Haris langsung mendekat dan memeluk Gladis. Ia menghujani istri pertamanya dengan ciuman, sementara Arneta membuang pandang. Ia menelusuri setiap jengkal rumah itu. Rapi dan nyaman, tapi tak terlalu besar. 

"Aku kangen, Sayang. Kamu masak apa?"

Gladis tak menjawab. Dahinya berkerut, sementara Haris melepaskan pelukannya. Ia langsung menuju meja makan. Ada sop kimlo dan bebek rica rica kesukaannya. 

"Wah, makasih, Sayang. Ternyata kamu menyiapkan penyambutan dengan masak makanan favoritku. Bebek dan sop ini pasti enak seperti biasanya. Ayo, kita makan."

Haris langsung duduk di samping kiri kursi tempat Gladis. Ia menyendok nasi dan mengambil paha bebek yang tampak menggiurkan. Tak lupa menuangkan sop kimlo ke dalam piringnya. Arneta bergegas menyusul dan duduk di samping kiri Haris, sementara Gladis hanya geleng-geleng kepala melihat sikap keduanya.

"Wah, bebek ini enak banget, Sayang. Kamu memang paling pintar memanjakan perutku."

Gladis tersenyum, sementara Arneta mencebikkan bibir.

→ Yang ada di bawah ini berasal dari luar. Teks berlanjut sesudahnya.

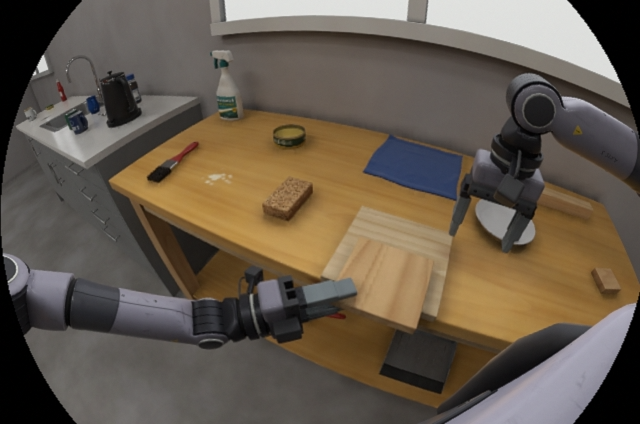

Ia ingin tahu, seenak apa masakan istri pertama Haris. Segera tangannya meraih piring dan mengambil sepotong bebek yang berukuran paling besar. 

"Nggak pakai nasi, Net?" tanya Gladis. 

"Aku nggak suka nasi. Sebenarnya nggak suka bebek juga, tapi mau gimana. Kamu nggak masak menu lain, kan?"

"Oh, aku nggak tahu kalau kamu nggak suka. Kupikir hanya Mas Haris yang akan datang ke sini, jadi masaknya itu aja. Dia paling suka bebek rica rica yang dimasak jangan terlalu empuk. Aku juga punya cara khusus agar daging bebeknya tidak amis. Mas Haris nggak akan makan kalau bebeknya amis," tutur Gladis. 

Arneta mendengkus. Masakan Gladis memang sangat lezat. Ia mengakui dan tahu tak akan bisa menandinginya. 

Gladis tersenyum. Ia tahu dirinya menang dalam hal ini karena Arneta tak bisa masak. Setelah ini, perempuan itu akan membuktikan pada sang madu, bahwa dirinya adalah yang terbaik dalam banyak hal. 

"Kamu menginap malam ini, Mas?"

"Tentu, Sayang. Aku dan Neta akan menginap di sini."

Gladis tersedak. Ia batuk beberapa kali hingga Haris mengambilkan air untuknya. 

"Kenapa Neta harus menginap di sini juga?"

"Karena aku belum beli rumah buat Neta, Sayang. Jadi, sementara ini kita tinggal bersama. Nggak apa, kan?"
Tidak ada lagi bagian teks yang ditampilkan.